Firstly, in theology, we’re talking about revealed truths - things that we have no direct access or knowledge in order to test, we are simply making conclusions and connecting logical dots between various statements that we have accepted to be true as we recognize them as having been revealed by God.

So in principle at least, stated doctrines in theology are essentially logical deductions from already established truths. God was emphasized to be one across the OT and into the NT, and yet the NT firmly established that the Father was God, and the Son was God, and then further equated the Spirit with God, said that all three together were the (singular) name of this one God, etc., etc.

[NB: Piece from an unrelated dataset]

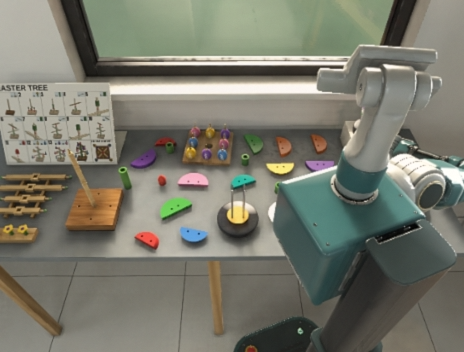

From all that already extant and available data, our theological forebears derived, or deduced, statements or conceptions that would contain, communicate, and be consistent with all available data. In other words, there are no “new” experiments, no new sources of information or knowledge, no new discoveries or the like that we could turn to to attempt to falsify the doctrine of the Trinity. If it were (hypothetically) to be falsified, it would come from the realization that something about of it were in fact inconsistent with something already revealed in Scripture, not because we had made some “new” theological discovery.

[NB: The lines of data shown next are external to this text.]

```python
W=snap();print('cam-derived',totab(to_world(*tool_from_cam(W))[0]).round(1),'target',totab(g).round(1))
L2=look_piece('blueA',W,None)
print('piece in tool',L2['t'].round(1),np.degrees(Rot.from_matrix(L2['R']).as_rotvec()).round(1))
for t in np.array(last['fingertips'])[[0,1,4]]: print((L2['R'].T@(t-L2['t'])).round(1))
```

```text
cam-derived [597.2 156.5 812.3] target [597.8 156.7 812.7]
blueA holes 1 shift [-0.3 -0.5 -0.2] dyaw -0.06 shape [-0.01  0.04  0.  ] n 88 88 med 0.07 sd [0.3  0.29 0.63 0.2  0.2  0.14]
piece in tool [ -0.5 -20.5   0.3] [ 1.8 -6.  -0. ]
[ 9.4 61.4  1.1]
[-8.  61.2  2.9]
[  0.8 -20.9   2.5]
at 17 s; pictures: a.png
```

All that said, I suppose it is possible that the historical process of establishing these theological truths may well have followed the pattern you’re noting - given an initial view of the data, perhaps an early theologian made a hypothesis of sorts, and in the process of searching Scripture, his colleagues pointed out some conflict his formulation made with some other revealed truth or Scripture, and in practice “falsified” said hypothesis… and what we know as doctrines today are in practice those hypotheses that have not been otherwise falsified by Scripture. The classification of various trinitarian formulations as heresy are essentially this - the falsification of a hypothesis based on alternate data.

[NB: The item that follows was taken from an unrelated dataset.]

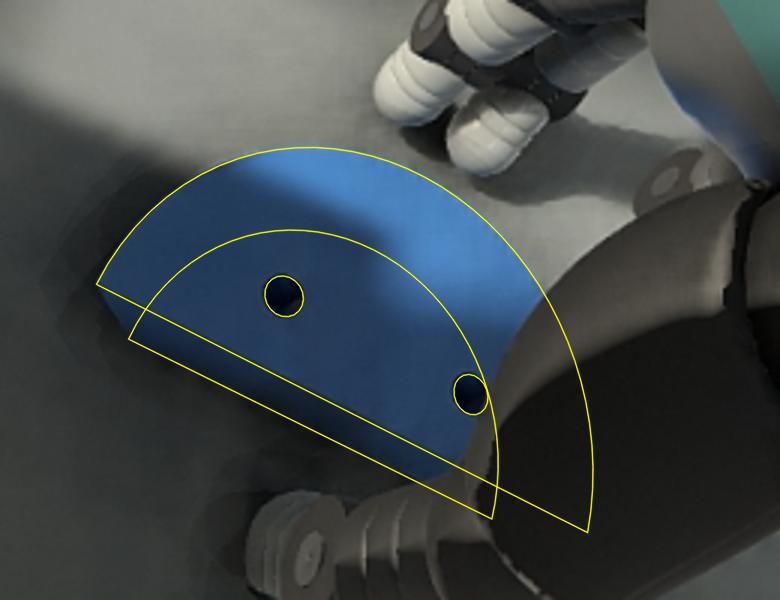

That said, I still think there is a wide gap between scientific theories, in which we have a literal universe of new discoveries waiting for us, and zounds of new knowledge we can gain by advances in technology and methods, and hence the real possibility of all kinds of new knowledge that can modify our established theories - and the historic Christian doctrines, for which all the facts, in toto, have already been laid out before us and are exhaustively available, hence where there is essentially no new knowledge or bona fide new facts to be gained… any falsification would come about through a new understanding or formulation of data we already have, not through acquisition of new data.

But that’s just a quick knee-jerk reaction. Thoughts?

1 Like

Interestingly enough, I was reading an old paper by the astronomer James Jeans from 1919 where he refers to the nebular hypothesis of the origin of the solar system as a “scientific doctrine.”

I think that is an interesting analogy. Where it breaks down is that theological doctrines are generally non-negotiable. We can’t just dispense with the Trinity and still consider ourselves Christians in the Nicene sense, whereas if evidence was found tomorrow that completely discredited evolution, scientists could reject evolution and could still be considered good scientists. In fact, if they didn’t reject it, they would cease to be good scientists. Of course, there are some anti-evolutionists who would argue that evolution is a doctrine in the sense of being a dogma that is non-negotiable for scientists. I think that outlines a fundamental difference between scientific orthodoxy and theological orthodoxy. Theological orthodoxy requires acceptance of the right beliefs whereas scientific orthodoxy requires holding to the right methods. You can propose any hypothesis you want and it can be good science as long as it is based on evidence and testing predictions. That is probably why analogies between a theological doctrine and a scientific theory tend to break down at a certain point.